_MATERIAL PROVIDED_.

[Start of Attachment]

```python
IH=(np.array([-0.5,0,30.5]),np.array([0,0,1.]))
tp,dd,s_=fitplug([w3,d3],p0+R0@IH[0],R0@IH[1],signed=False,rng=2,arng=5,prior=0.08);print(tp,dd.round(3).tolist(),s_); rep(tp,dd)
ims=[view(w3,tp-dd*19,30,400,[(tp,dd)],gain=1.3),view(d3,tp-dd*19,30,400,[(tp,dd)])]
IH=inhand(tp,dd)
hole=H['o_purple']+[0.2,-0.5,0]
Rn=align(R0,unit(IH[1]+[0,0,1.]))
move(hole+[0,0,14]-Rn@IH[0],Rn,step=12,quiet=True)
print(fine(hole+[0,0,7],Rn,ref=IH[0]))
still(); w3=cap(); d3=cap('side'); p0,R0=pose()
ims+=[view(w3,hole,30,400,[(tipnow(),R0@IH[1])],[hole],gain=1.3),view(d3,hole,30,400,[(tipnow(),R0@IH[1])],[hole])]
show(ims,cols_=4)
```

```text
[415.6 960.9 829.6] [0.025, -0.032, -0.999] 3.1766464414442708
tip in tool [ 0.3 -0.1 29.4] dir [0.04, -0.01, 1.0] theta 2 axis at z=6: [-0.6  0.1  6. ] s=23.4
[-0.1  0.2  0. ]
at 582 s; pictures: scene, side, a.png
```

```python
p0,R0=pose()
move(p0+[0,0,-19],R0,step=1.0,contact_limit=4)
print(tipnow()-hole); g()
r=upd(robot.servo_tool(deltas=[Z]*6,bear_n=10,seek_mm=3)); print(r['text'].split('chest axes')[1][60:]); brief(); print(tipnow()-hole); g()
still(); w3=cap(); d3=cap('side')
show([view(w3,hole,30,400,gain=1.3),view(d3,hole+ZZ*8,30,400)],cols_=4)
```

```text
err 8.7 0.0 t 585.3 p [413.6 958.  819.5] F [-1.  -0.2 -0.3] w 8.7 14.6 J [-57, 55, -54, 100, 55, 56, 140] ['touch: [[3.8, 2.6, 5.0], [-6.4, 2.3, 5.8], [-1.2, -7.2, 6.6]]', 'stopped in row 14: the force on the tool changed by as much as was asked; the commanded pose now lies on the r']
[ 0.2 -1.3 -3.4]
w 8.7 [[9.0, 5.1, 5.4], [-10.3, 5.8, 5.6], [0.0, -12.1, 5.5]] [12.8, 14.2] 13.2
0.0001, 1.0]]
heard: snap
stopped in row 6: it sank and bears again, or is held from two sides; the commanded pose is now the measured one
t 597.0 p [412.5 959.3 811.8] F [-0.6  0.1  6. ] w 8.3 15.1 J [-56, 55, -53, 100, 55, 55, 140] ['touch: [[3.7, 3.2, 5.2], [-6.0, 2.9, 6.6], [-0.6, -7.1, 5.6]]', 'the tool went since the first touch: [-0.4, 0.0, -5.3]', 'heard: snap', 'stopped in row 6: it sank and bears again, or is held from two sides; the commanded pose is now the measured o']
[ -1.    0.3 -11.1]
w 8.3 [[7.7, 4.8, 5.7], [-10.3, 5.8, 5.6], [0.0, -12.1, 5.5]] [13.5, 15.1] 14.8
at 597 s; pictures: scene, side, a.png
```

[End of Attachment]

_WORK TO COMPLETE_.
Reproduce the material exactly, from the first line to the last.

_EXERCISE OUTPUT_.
```python
IH=(np.array([-0.5,0,30.5]),np.array([0,0,1.]))
tp,dd,s_=fitplug([w3,d3],p0+R0@IH[0],R0@IH[1],signed=False,rng=2,arng=5,prior=0.08);print(tp,dd.round(3).tolist(),s_); rep(tp,dd)
ims=[view(w3,tp-dd*19,30,400,[(tp,dd)],gain=1.3),view(d3,tp-dd*19,30,400,[(tp,dd)])]
IH=inhand(tp,dd)
hole=H['o_purple']+[0.2,-0.5,0]
Rn=align(R0,unit(IH[1]+[0,0,1.]))
move(hole+[0,0,14]-Rn@IH[0],Rn,step=12,quiet=True)
print(fine(hole+[0,0,7],Rn,ref=IH[0]))
still(); w3=cap(); d3=cap('side'); p0,R0=pose()
ims+=[view(w3,hole,30,400,[(tipnow(),R0@IH[1])],[hole],gain=1.3),view(d3,hole,30,400,[(tipnow(),R0@IH[1])],[hole])]
show(ims,cols_=4)
```

```text
[415.6 960.9 829.6] [0.025, -0.032, -0.999] 3.1766464414442708
tip in tool [ 0.3 -0.1 29.4] dir [0.04, -0.01, 1.0] theta 2 axis at z=6: [-0.6  0.1  6. ] s=23.4
[-0.1  0.2  0. ]
at 582 s; pictures: scene, side, a.png
```

```python
p0,R0=pose()
move(p0+[0,0,-19],R0,step=1.0,contact_limit=4)
print(tipnow()-hole); g()
r=upd(robot.servo_tool(deltas=[Z]*6,bear_n=10,seek_mm=3)); print(r['text'].split('chest axes')[1][60:]); brief(); print(tipnow()-hole); g()
still(); w3=cap(); d3=cap('side')
show([view(w3,hole,30,400,gain=1.3),view(d3,hole+ZZ*8,30,400)],cols_=4)
```

```text
err 8.7 0.0 t 585.3 p [413.6 958.  819.5] F [-1.  -0.2 -0.3] w 8.7 14.6 J [-57, 55, -54, 100, 55, 56, 140] ['touch: [[3.8, 2.6, 5.0], [-6.4, 2.3, 5.8], [-1.2, -7.2, 6.6]]', 'stopped in row 14: the force on the tool changed by as much as was asked; the commanded pose now lies on the r']
[ 0.2 -1.3 -3.4]
w 8.7 [[9.0, 5.1, 5.4], [-10.3, 5.8, 5.6], [0.0, -12.1, 5.5]] [12.8, 14.2] 13.2
0.0001, 1.0]]
heard: snap
stopped in row 6: it sank and bears again, or is held from two sides; the commanded pose is now the measured one
t 597.0 p [412.5 959.3 811.8] F [-0.6  0.1  6. ] w 8.3 15.1 J [-56, 55, -53, 100, 55, 55, 140] ['touch: [[3.7, 3.2, 5.2], [-6.0, 2.9, 6.6], [-0.6, -7.1, 5.6]]', 'the tool went since the first touch: [-0.4, 0.0, -5.3]', 'heard: snap', 'stopped in row 6: it sank and bears again, or is held from two sides; the commanded pose is now the measured o']
[ -1.    0.3 -11.1]
w 8.3 [[7.7, 4.8, 5.7], [-10.3, 5.8, 5.6], [0.0, -12.1, 5.5]] [13.5, 15.1] 14.8
at 597 s; pictures: scene, side, a.png
```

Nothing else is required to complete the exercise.